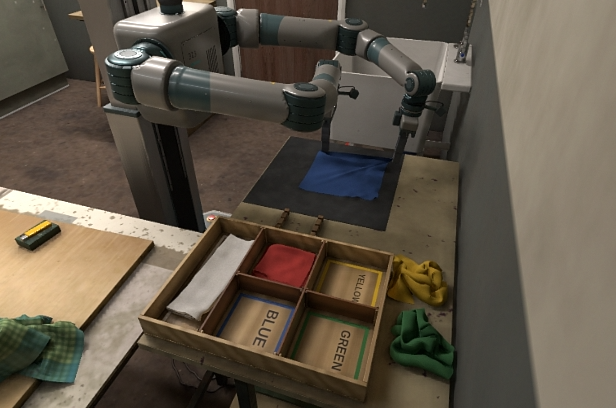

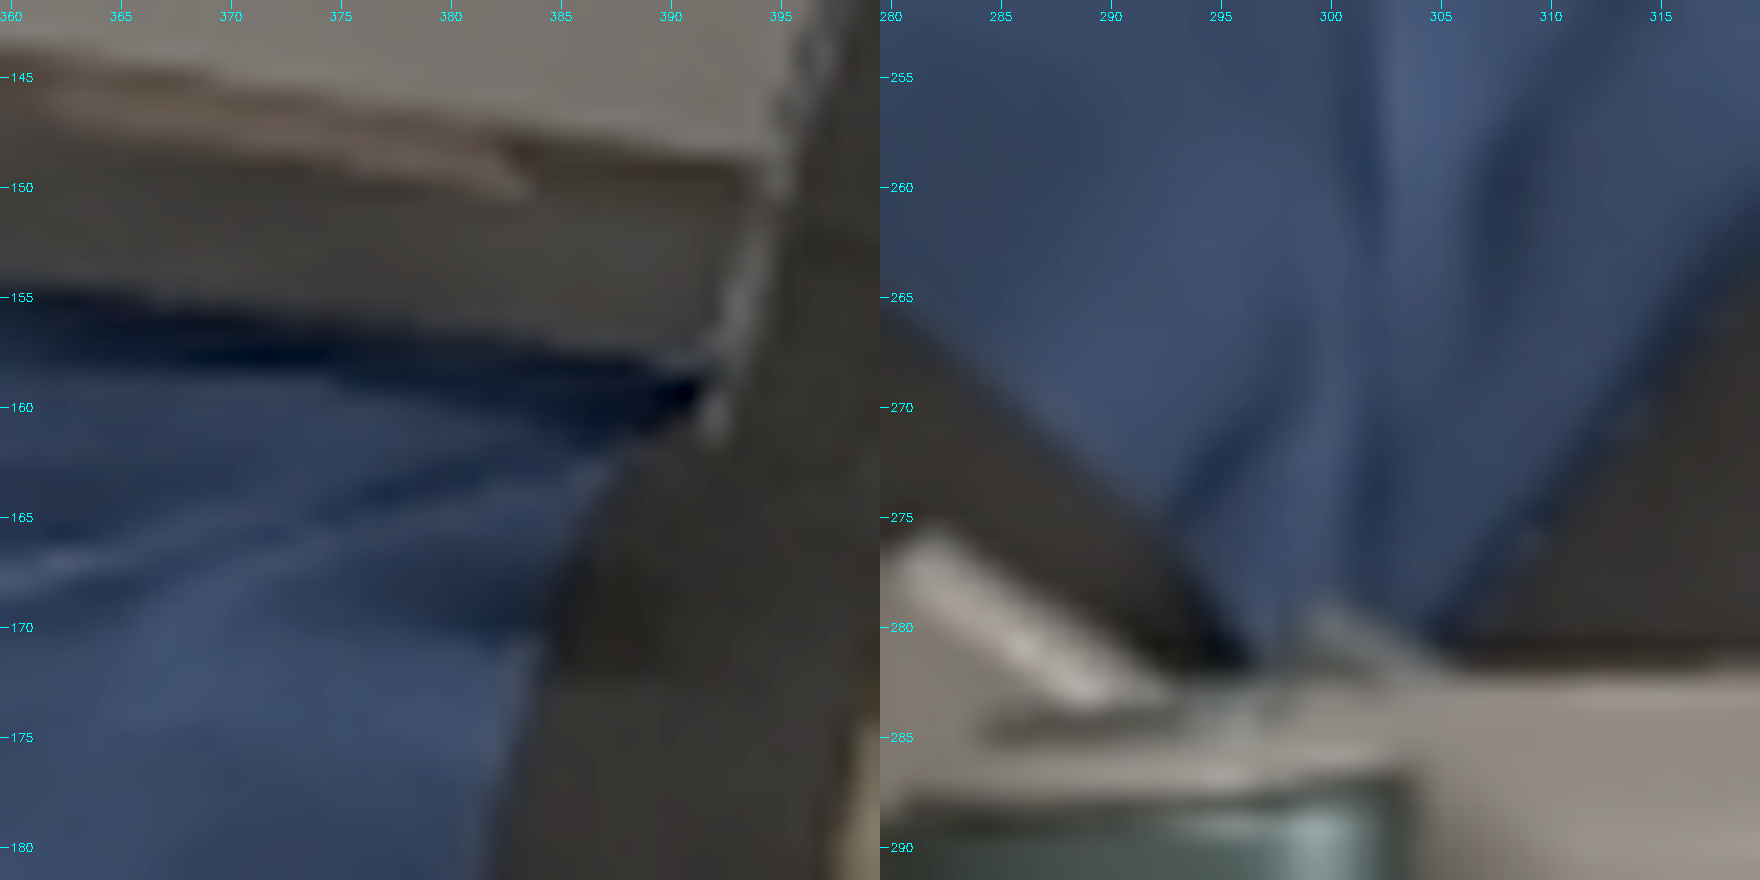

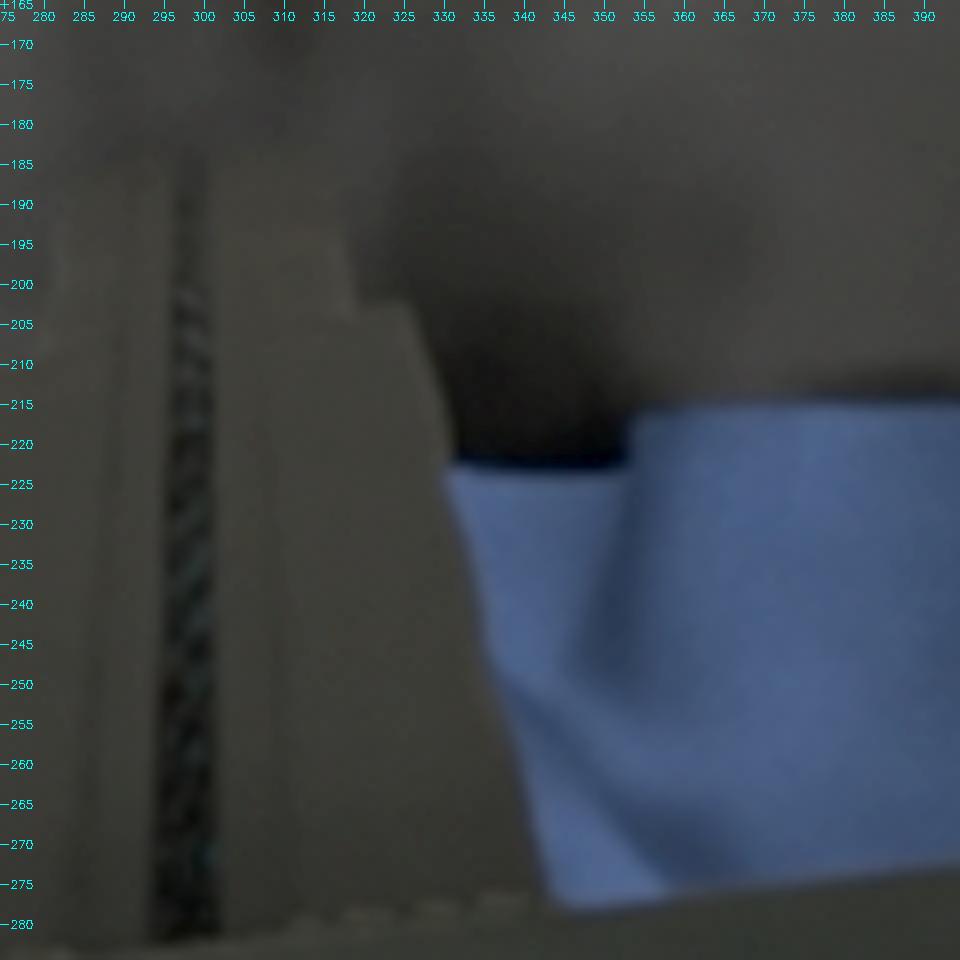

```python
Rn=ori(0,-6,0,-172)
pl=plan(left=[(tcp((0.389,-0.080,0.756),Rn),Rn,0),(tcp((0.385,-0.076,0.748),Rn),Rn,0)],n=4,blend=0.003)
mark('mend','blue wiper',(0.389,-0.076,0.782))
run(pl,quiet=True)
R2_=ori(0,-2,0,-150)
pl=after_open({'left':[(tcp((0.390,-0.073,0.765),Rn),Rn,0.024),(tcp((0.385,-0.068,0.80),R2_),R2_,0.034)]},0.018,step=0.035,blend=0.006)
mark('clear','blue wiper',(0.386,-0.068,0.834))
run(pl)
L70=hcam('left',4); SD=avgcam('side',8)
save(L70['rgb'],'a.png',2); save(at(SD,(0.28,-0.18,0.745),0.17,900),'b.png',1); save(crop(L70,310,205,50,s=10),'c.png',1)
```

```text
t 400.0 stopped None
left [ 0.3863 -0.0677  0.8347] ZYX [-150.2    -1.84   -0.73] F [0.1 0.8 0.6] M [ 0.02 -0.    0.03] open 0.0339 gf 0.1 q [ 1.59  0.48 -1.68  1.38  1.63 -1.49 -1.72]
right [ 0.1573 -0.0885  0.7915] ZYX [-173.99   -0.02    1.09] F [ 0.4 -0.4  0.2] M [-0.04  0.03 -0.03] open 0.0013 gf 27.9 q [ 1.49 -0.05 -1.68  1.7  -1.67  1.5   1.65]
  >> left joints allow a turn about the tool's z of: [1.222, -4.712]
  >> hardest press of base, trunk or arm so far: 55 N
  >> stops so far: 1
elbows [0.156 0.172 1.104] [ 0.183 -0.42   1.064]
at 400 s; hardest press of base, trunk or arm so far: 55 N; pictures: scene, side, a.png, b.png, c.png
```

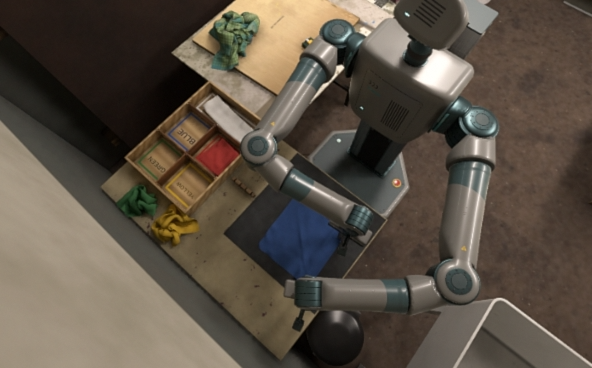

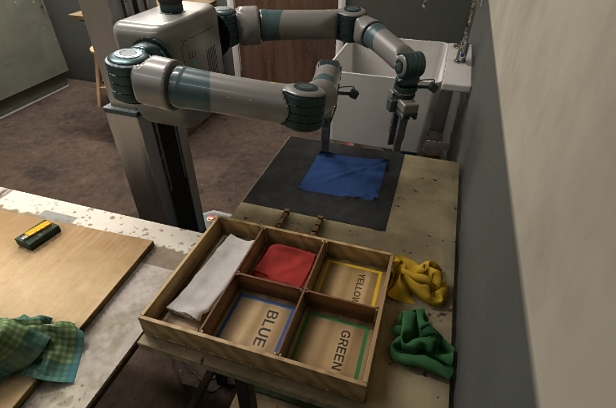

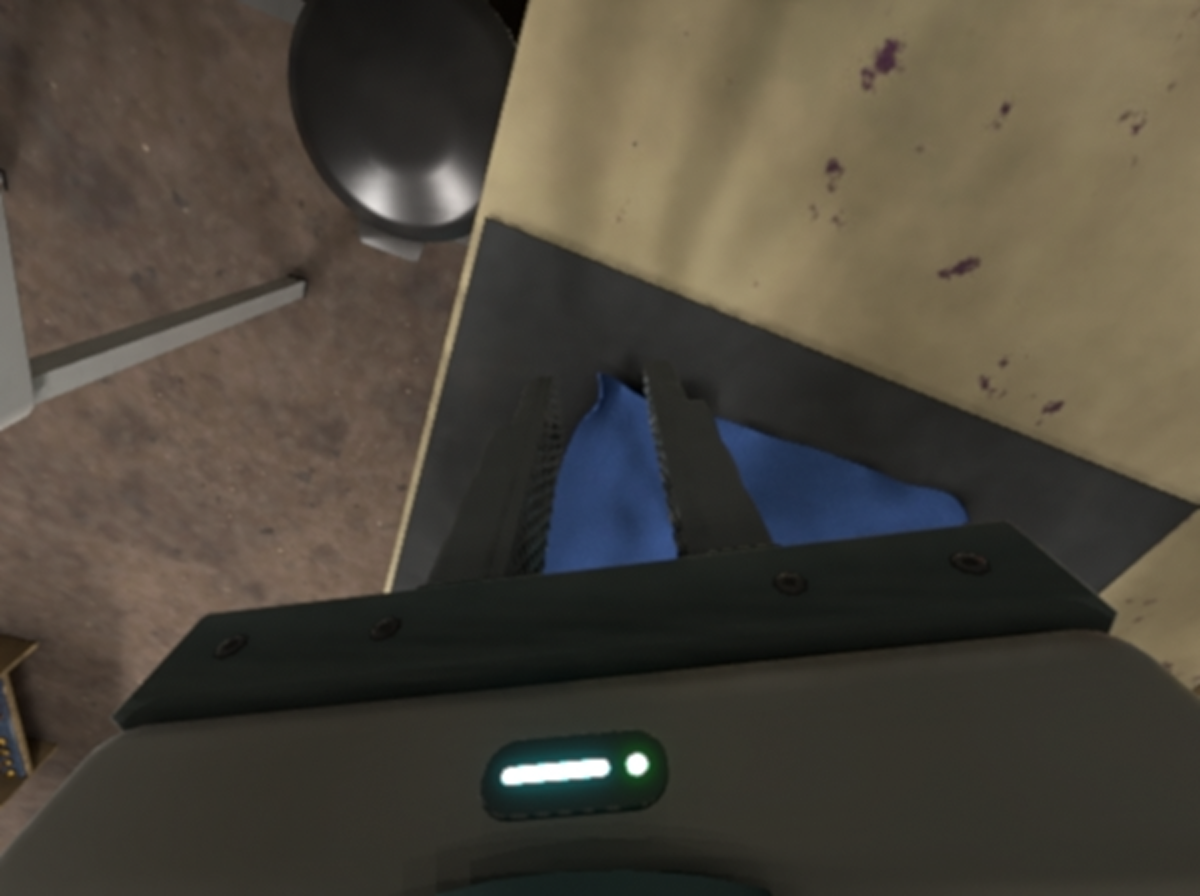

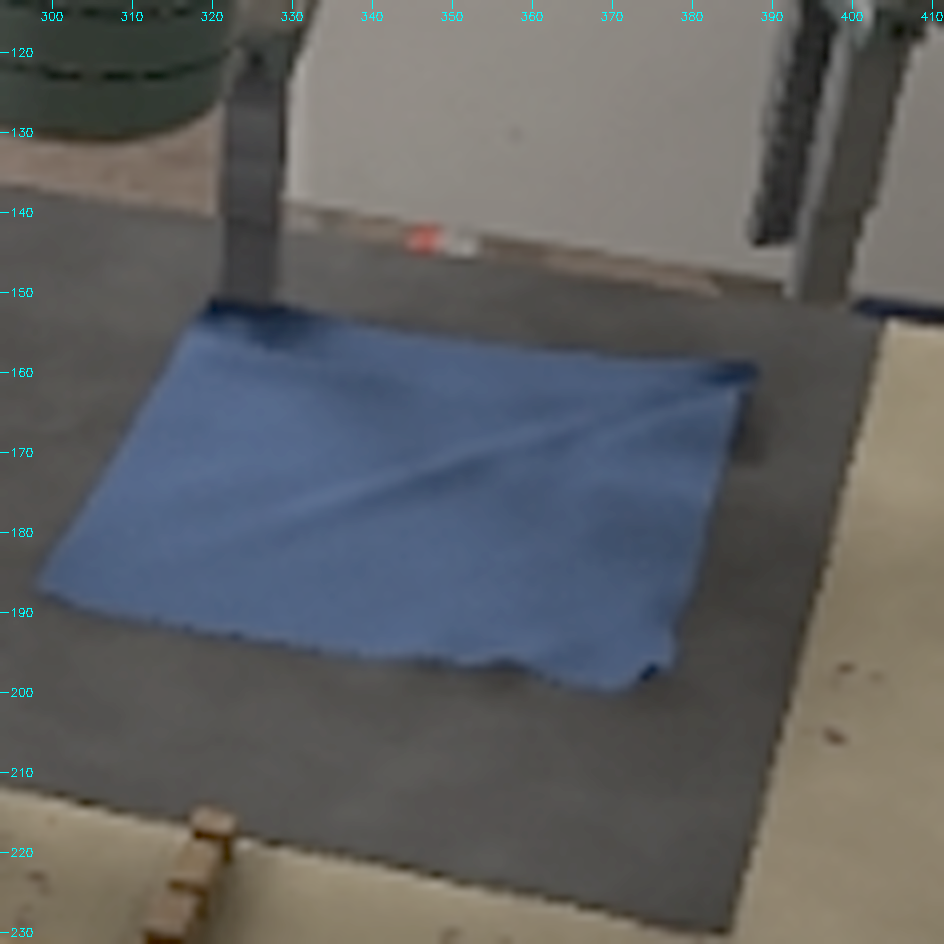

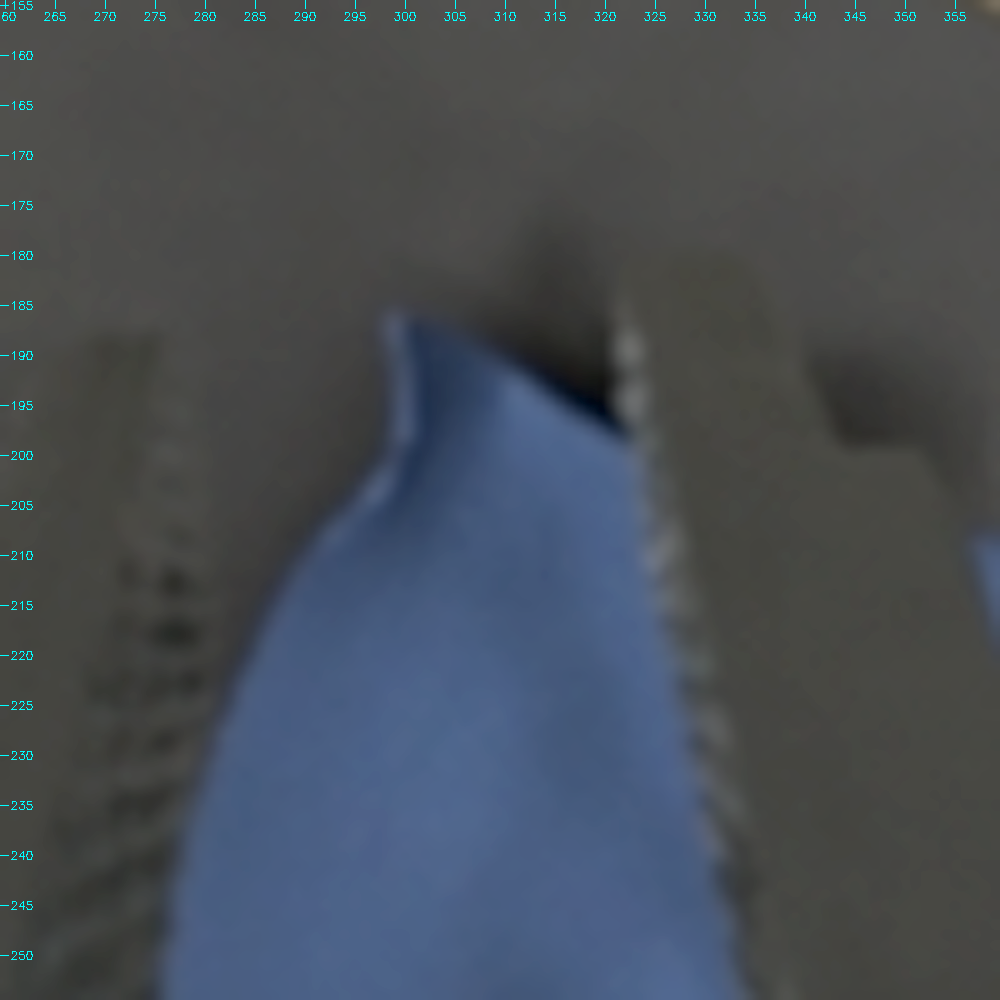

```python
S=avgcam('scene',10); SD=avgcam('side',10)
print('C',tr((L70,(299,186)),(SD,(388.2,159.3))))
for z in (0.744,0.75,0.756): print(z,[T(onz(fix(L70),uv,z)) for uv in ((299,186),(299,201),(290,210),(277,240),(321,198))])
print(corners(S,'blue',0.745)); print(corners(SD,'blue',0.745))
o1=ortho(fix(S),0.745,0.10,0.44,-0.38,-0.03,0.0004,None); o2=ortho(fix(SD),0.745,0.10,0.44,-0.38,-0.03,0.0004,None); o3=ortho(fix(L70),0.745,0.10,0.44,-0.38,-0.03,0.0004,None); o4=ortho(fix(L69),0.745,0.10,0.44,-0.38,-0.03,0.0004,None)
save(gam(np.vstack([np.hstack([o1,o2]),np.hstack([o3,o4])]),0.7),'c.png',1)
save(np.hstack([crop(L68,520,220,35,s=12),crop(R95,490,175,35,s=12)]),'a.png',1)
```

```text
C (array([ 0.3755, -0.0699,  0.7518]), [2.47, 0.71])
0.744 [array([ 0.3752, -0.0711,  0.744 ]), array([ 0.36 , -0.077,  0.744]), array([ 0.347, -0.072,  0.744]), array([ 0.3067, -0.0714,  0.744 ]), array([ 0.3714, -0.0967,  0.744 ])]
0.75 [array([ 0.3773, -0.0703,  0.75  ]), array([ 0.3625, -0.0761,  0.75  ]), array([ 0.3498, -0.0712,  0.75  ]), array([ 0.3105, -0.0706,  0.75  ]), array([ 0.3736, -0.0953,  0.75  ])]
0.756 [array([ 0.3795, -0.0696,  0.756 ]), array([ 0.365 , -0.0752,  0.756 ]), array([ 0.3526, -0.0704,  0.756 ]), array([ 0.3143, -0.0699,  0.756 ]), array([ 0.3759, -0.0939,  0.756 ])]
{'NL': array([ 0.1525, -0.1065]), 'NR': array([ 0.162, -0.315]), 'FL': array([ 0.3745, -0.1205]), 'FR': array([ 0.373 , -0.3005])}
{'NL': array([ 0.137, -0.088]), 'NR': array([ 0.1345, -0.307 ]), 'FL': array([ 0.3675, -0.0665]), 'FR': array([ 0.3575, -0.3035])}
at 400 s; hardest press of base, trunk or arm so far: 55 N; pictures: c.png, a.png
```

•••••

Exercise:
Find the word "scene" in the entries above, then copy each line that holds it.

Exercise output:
at 400 s; hardest press of base, trunk or arm so far: 55 N; pictures: scene, side, a.png, b.png, c.png
S=avgcam('scene',10); SD=avgcam('side',10)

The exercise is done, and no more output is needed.